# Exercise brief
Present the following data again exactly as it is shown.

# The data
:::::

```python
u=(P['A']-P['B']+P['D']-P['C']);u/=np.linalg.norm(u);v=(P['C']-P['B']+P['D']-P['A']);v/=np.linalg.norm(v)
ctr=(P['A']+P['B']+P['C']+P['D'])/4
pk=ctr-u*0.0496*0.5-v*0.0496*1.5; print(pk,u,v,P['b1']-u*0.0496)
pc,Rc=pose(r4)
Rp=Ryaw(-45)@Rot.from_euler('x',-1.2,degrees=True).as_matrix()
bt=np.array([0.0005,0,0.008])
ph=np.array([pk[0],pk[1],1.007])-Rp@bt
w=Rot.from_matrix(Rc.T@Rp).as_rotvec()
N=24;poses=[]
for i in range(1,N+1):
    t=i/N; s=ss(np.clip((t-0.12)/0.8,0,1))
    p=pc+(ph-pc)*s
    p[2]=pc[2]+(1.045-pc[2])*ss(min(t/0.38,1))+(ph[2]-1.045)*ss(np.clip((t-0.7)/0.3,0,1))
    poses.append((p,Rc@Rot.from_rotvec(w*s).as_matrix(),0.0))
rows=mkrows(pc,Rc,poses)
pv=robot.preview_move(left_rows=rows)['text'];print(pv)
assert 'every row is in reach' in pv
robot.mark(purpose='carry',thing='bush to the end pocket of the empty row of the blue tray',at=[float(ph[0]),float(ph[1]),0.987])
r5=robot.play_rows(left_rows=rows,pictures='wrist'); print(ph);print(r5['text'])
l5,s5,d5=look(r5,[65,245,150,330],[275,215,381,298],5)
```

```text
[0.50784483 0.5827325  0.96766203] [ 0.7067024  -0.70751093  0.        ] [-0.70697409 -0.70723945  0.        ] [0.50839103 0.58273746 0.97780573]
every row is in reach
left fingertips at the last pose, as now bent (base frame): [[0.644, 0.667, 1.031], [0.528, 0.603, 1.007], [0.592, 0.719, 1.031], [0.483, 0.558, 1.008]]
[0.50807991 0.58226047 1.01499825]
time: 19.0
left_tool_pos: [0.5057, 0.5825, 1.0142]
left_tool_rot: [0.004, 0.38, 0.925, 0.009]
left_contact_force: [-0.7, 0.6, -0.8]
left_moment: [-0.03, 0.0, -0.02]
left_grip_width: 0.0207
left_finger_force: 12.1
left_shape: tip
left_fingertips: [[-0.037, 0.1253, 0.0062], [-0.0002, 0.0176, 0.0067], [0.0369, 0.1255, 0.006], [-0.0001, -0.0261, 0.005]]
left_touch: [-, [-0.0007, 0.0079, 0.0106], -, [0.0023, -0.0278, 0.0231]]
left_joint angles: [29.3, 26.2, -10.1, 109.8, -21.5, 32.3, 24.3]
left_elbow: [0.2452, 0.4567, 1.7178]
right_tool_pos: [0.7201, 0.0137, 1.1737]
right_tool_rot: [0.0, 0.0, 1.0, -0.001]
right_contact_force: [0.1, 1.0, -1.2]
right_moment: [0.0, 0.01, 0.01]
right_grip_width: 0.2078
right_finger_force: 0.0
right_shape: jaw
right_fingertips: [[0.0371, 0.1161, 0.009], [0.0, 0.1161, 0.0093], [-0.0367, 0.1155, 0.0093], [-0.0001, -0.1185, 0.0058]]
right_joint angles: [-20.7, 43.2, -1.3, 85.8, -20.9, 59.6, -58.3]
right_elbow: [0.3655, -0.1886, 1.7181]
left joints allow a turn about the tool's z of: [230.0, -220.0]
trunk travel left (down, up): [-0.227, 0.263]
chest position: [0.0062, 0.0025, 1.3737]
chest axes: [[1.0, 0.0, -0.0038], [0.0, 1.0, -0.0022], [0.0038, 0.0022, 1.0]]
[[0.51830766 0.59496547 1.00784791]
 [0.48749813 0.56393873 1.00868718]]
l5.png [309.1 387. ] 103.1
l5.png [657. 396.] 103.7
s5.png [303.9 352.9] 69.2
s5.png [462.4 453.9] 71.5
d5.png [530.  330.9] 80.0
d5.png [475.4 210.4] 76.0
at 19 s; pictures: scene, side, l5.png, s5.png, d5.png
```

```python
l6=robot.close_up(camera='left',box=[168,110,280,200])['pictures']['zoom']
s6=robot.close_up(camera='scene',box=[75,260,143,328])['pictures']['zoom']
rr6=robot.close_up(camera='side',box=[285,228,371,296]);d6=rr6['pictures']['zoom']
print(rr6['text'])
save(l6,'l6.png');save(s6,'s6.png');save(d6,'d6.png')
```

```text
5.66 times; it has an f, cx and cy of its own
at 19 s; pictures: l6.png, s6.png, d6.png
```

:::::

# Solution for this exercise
```python
u=(P['A']-P['B']+P['D']-P['C']);u/=np.linalg.norm(u);v=(P['C']-P['B']+P['D']-P['A']);v/=np.linalg.norm(v)
ctr=(P['A']+P['B']+P['C']+P['D'])/4
pk=ctr-u*0.0496*0.5-v*0.0496*1.5; print(pk,u,v,P['b1']-u*0.0496)
pc,Rc=pose(r4)
Rp=Ryaw(-45)@Rot.from_euler('x',-1.2,degrees=True).as_matrix()
bt=np.array([0.0005,0,0.008])
ph=np.array([pk[0],pk[1],1.007])-Rp@bt
w=Rot.from_matrix(Rc.T@Rp).as_rotvec()
N=24;poses=[]
for i in range(1,N+1):
    t=i/N; s=ss(np.clip((t-0.12)/0.8,0,1))
    p=pc+(ph-pc)*s
    p[2]=pc[2]+(1.045-pc[2])*ss(min(t/0.38,1))+(ph[2]-1.045)*ss(np.clip((t-0.7)/0.3,0,1))
    poses.append((p,Rc@Rot.from_rotvec(w*s).as_matrix(),0.0))
rows=mkrows(pc,Rc,poses)
pv=robot.preview_move(left_rows=rows)['text'];print(pv)
assert 'every row is in reach' in pv
robot.mark(purpose='carry',thing='bush to the end pocket of the empty row of the blue tray',at=[float(ph[0]),float(ph[1]),0.987])
r5=robot.play_rows(left_rows=rows,pictures='wrist'); print(ph);print(r5['text'])
l5,s5,d5=look(r5,[65,245,150,330],[275,215,381,298],5)
```

```text
[0.50784483 0.5827325  0.96766203] [ 0.7067024  -0.70751093  0.        ] [-0.70697409 -0.70723945  0.        ] [0.50839103 0.58273746 0.97780573]
every row is in reach
left fingertips at the last pose, as now bent (base frame): [[0.644, 0.667, 1.031], [0.528, 0.603, 1.007], [0.592, 0.719, 1.031], [0.483, 0.558, 1.008]]
[0.50807991 0.58226047 1.01499825]
time: 19.0
left_tool_pos: [0.5057, 0.5825, 1.0142]
left_tool_rot: [0.004, 0.38, 0.925, 0.009]
left_contact_force: [-0.7, 0.6, -0.8]
left_moment: [-0.03, 0.0, -0.02]
left_grip_width: 0.0207
left_finger_force: 12.1
left_shape: tip
left_fingertips: [[-0.037, 0.1253, 0.0062], [-0.0002, 0.0176, 0.0067], [0.0369, 0.1255, 0.006], [-0.0001, -0.0261, 0.005]]
left_touch: [-, [-0.0007, 0.0079, 0.0106], -, [0.0023, -0.0278, 0.0231]]
left_joint angles: [29.3, 26.2, -10.1, 109.8, -21.5, 32.3, 24.3]
left_elbow: [0.2452, 0.4567, 1.7178]
right_tool_pos: [0.7201, 0.0137, 1.1737]
right_tool_rot: [0.0, 0.0, 1.0, -0.001]
right_contact_force: [0.1, 1.0, -1.2]
right_moment: [0.0, 0.01, 0.01]
right_grip_width: 0.2078
right_finger_force: 0.0
right_shape: jaw
right_fingertips: [[0.0371, 0.1161, 0.009], [0.0, 0.1161, 0.0093], [-0.0367, 0.1155, 0.0093], [-0.0001, -0.1185, 0.0058]]
right_joint angles: [-20.7, 43.2, -1.3, 85.8, -20.9, 59.6, -58.3]
right_elbow: [0.3655, -0.1886, 1.7181]
left joints allow a turn about the tool's z of: [230.0, -220.0]
trunk travel left (down, up): [-0.227, 0.263]
chest position: [0.0062, 0.0025, 1.3737]
chest axes: [[1.0, 0.0, -0.0038], [0.0, 1.0, -0.0022], [0.0038, 0.0022, 1.0]]
[[0.51830766 0.59496547 1.00784791]
 [0.48749813 0.56393873 1.00868718]]
l5.png [309.1 387. ] 103.1
l5.png [657. 396.] 103.7
s5.png [303.9 352.9] 69.2
s5.png [462.4 453.9] 71.5
d5.png [530.  330.9] 80.0
d5.png [475.4 210.4] 76.0
at 19 s; pictures: scene, side, l5.png, s5.png, d5.png
```

```python
l6=robot.close_up(camera='left',box=[168,110,280,200])['pictures']['zoom']
s6=robot.close_up(camera='scene',box=[75,260,143,328])['pictures']['zoom']
rr6=robot.close_up(camera='side',box=[285,228,371,296]);d6=rr6['pictures']['zoom']
print(rr6['text'])
save(l6,'l6.png');save(s6,'s6.png');save(d6,'d6.png')
```

```text
5.66 times; it has an f, cx and cy of its own
at 19 s; pictures: l6.png, s6.png, d6.png
```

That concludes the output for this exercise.